Bourassa, however, was not to be undone by Wheeler's expose, and said that her affiliation with the Metis was through adoption. Her claim is that her grandfather's friend, who she did not name, adopted her into the Metis. With regards to her Tlingit claims, she said that her great-grandmother was a Tlingit woman named Johanna Salaba "who married an immigrant. They moved from the far northern B.C. into Saskatchewan and they had a family."

"Even though Clifford passed, those bonds are even deeper than death because the family has taken me as if I was their blood family," Bourassa said in a statement. "In turn, I serve the Métis community to the best of my ability."

In that statement, Bourassa said: "To be clear, I am Métis and identify as such and belong to the First Indigenous Riel Métis (F.I.R.M.) Community of Regina. I have been vetted through two other locals which are Riel Métis Council of Regina Inc. I obtained that membership on May 10, 2006. I was also accepted into the Regina Riel Métis Council on July 29, 2013." Her statement was published on IndigenousHealthLab.com

"Here is my story," Bourassa wrote, "I was adopted by Clifford Larocque after my grandfather passed away. Our community knows who I am and embraces me. In our Métis ways, in the event of a loss, community members would adopt the individual who had no family and they would then automatically be seen as family. We see this as custom adoption.
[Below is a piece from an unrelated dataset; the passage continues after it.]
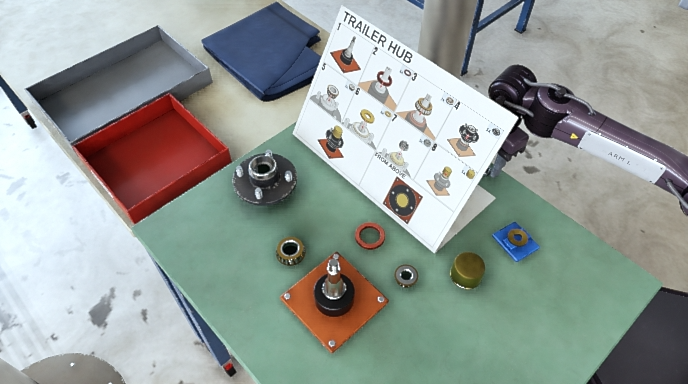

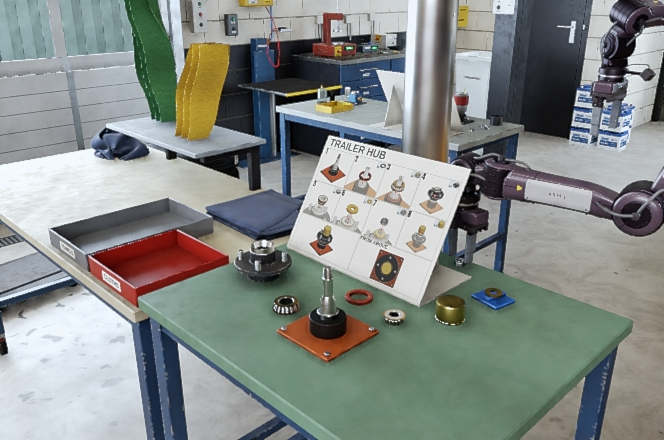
Those adoptions were more meaningful and have stronger bonds than colonial adoptions. Oral history and adoptions are the Indigenous way. In turn, I serve the Métis community to the best of my ability."

She took aim at Wheeler, and the others who complain that her career and her identity are bogus because she doesn't have a genetic connection to Indigenous people's of Canada, but she is also undertaking her own investigation into her blood line.
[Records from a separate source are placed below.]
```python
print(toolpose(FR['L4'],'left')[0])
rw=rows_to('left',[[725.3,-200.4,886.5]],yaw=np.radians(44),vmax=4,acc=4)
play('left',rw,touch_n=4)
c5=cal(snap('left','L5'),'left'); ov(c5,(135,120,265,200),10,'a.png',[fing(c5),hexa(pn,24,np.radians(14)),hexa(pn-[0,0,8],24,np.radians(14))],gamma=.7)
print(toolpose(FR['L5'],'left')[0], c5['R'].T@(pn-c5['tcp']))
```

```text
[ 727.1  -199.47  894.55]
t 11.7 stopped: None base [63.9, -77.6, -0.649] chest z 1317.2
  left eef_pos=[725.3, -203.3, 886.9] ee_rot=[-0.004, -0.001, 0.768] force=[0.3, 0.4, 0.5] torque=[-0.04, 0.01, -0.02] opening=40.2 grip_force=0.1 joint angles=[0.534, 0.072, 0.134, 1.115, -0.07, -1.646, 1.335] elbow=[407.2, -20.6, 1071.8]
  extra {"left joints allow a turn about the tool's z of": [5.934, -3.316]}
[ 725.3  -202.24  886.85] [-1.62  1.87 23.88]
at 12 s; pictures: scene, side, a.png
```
"Now, following months of incessant bullying and lateral violence, it is apparent that I must adhere to Western ideologies, such as blood quantum, to prove something that the communities I serve, the Elders who support me, and myself already know," Bourassa wrote following the CBC expose. "Blood quantums are not our way, but I have been working with a Métis genealogist to investigate my lineage. The preliminary findings have identified inaccuracies in the published and circulated lineage (from ancestry.ca) provided to CBC." At the end of that statement Bourassa said this was the last time she would address the matter.

Prior to the expose showing that Bourassa is just a white lady who used claims of Indigenous affiliation to boost her career and otherwise downtrodden personal story, she had been celebrated by the Canadian Institutes of Health Research's Institute of Indigenous Peoples’ Health for her achievement of being named as one of Canada's 100 most powerful women of 2021 by a women's advocacy group, WXN in Toronto.
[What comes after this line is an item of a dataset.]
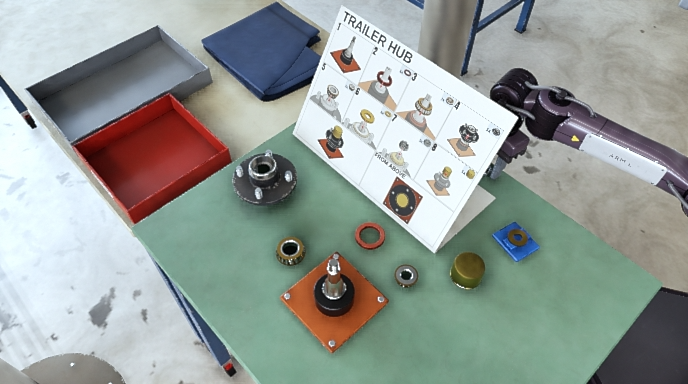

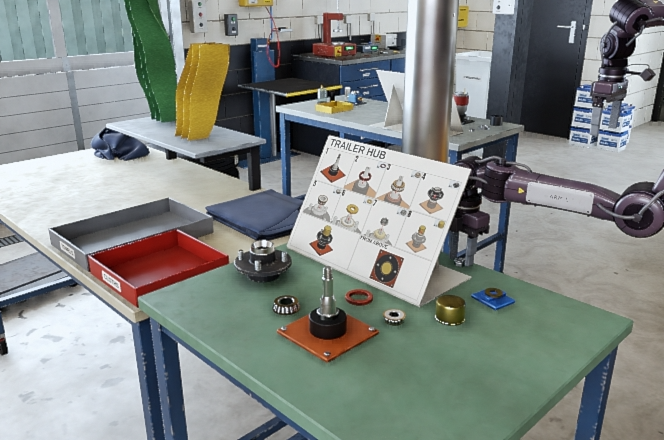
In her exposing Bourassa's lineage to the press, Wheeler said that the TEDx talk she's given "repulsed" her, claiming that Bourassa's claim to being Indigenous was tantamount to abuse.

"When I saw that TEDx, to be quite honest, I was repulsed by how hard she was working to pass herself off as Indigenous," Wheeler told the CBC. "You've got no right to tell people that’s who you are in order to gain legitimacy, to get positions and to get funding. That's abuse."

Wheeler founds that Bourassa's background was "entirely of European descent," CBC reports. A Metis professor at the University of Toronto, who had contributed a chapter to a book on Indigenous parenting to which Bourassa had also contributed, Janet Smylie, was also horrified after "conducting her own research" into Bourassa's blood line.

CBC reports that Smylie said Bourassa's claims to be indigenous "makes you feel a bit sick."

"To have an impostor who is speaking on behalf of Métis and Indigenous people to the country about literally what it means to be Métis … that’s very disturbing and upsetting and harmful," Smylie said.

Bourassa said in her statement of the CBC article: "All that the article that Geoff Leo penned proves is that the information provided to Leo was biased as he only included what was relevant to the point he, as a non-Indigenous man with no connections to communities, was trying to prove."